Maydan co-owner Rose Previte made a conscious decision to accept reservations when she opened the trendy, 100-seat restaurant in the Manhattan Laundry development that specializes in Middle Eastern, North African, and Mediterranean cuisine, because she wanted it be a place where seniors and her friends with babies could also eat.

The year-old restaurant releases reservations on a rolling basis at midnight, 28 days in advance. Parties of six and under make reservations online and won’t face a cancellation fee if their plans change. For parties larger than six, diners email the restaurant directly for a reservation and put down a deposit based on expected sales for the table, Previte says.

Reservations are difficult to come by at Maydan, but the year-old eatery hasn’t experienced a night like Maketto, Previte says. When a reservation falls though, the restaurant turns to a steady stream of walk-ins to fill the spot at the 100-seat space.

Previte is happy with the reservation system, because it allows Maydan to accommodate lots of different guests. Still, as seems to be the case at many D.C. restaurants, not all to-reserve-or-not-to-reserve systems are perfect.

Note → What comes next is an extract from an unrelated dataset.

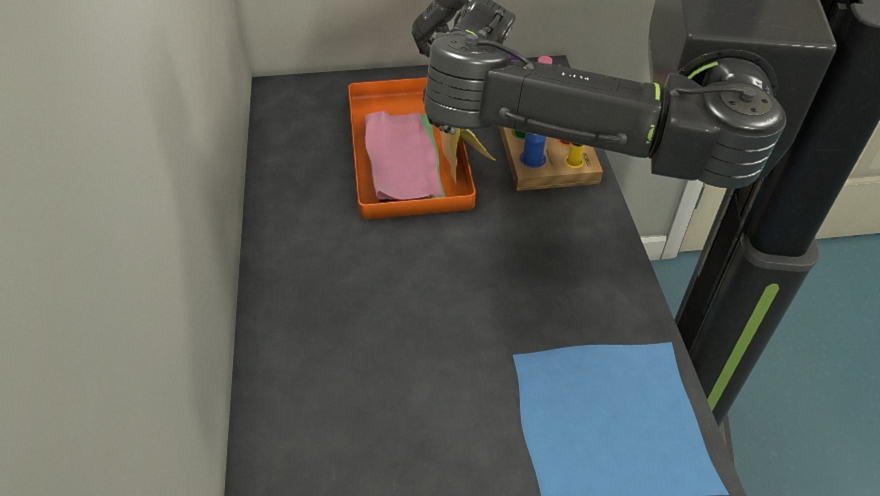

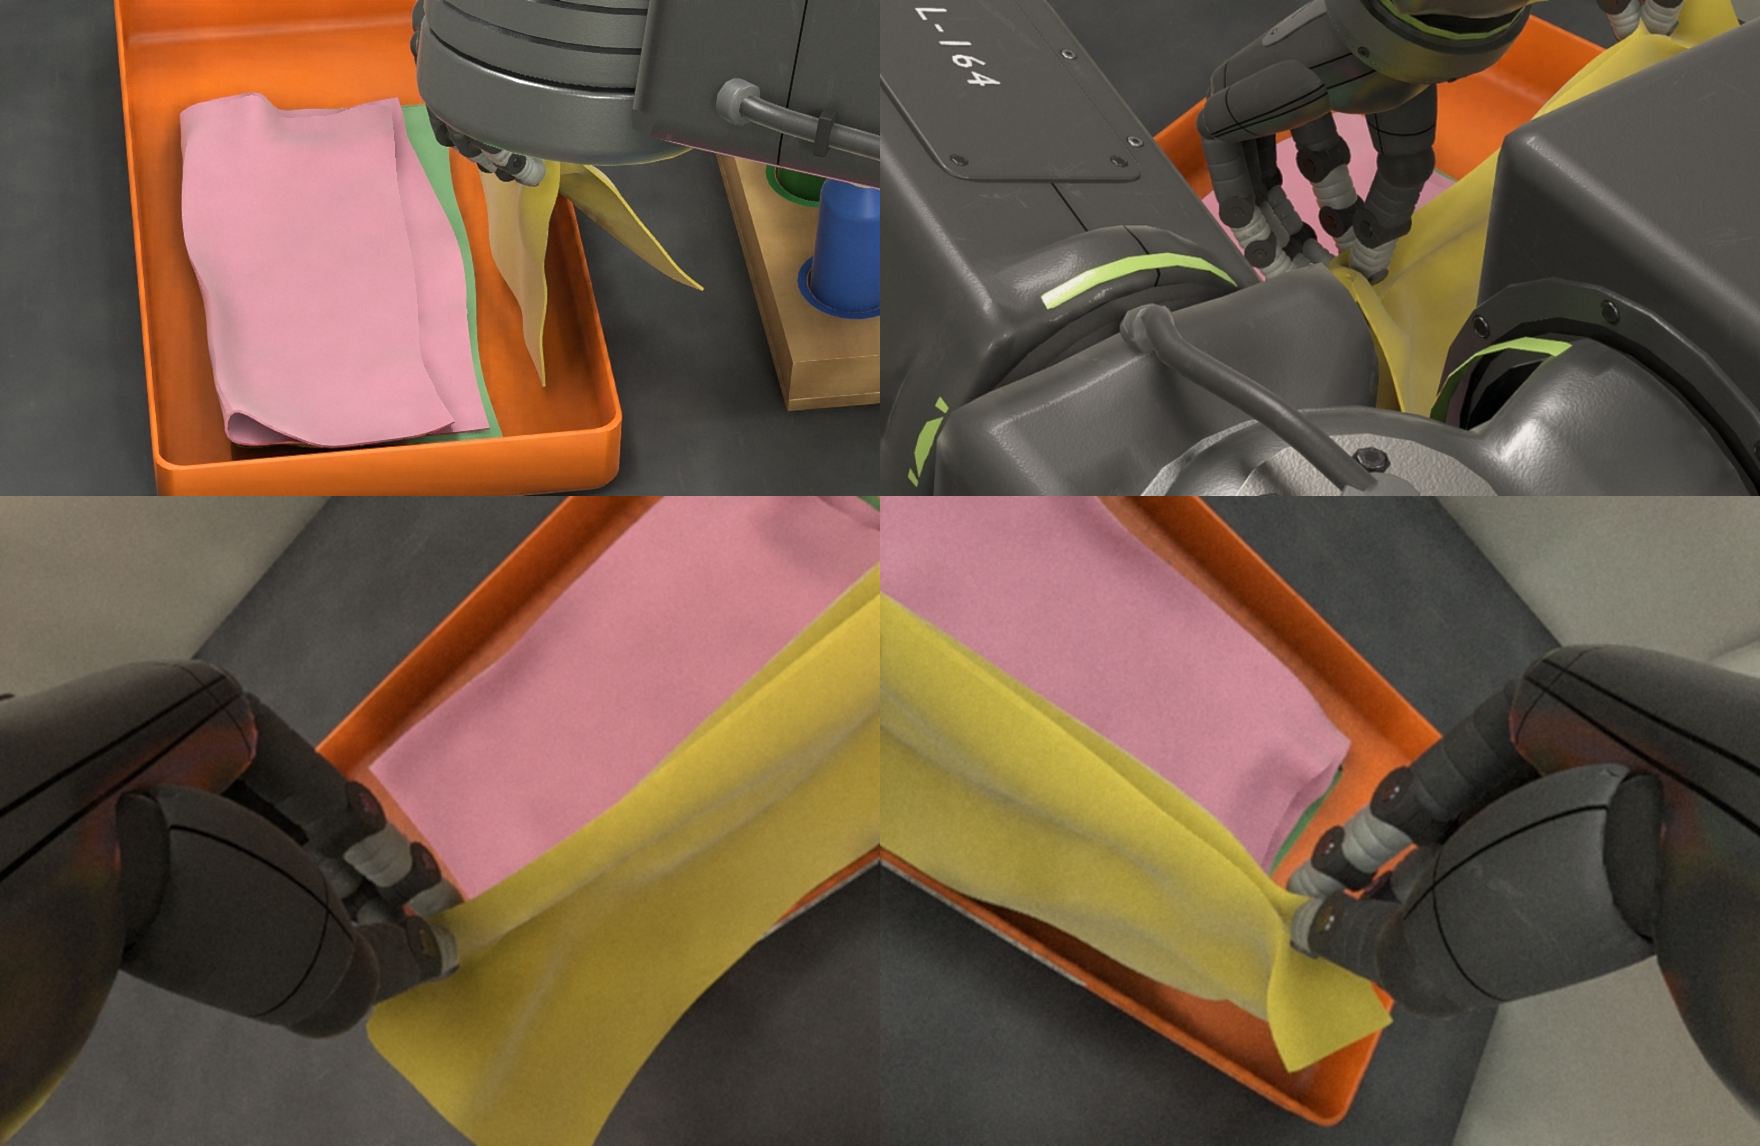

“Sometimes even though we have perfectly planned the night, one table will sit longer than expected and then the table after them has to wait,” Previte says via email. “Say we let a walk-in sit, but they stay longer than we expect and a table with a reservation comes in—that’s never good. We don’t want to ask the walk-in to get up, but we don’t want to upset the people who have a reservation. It’s always a balance.”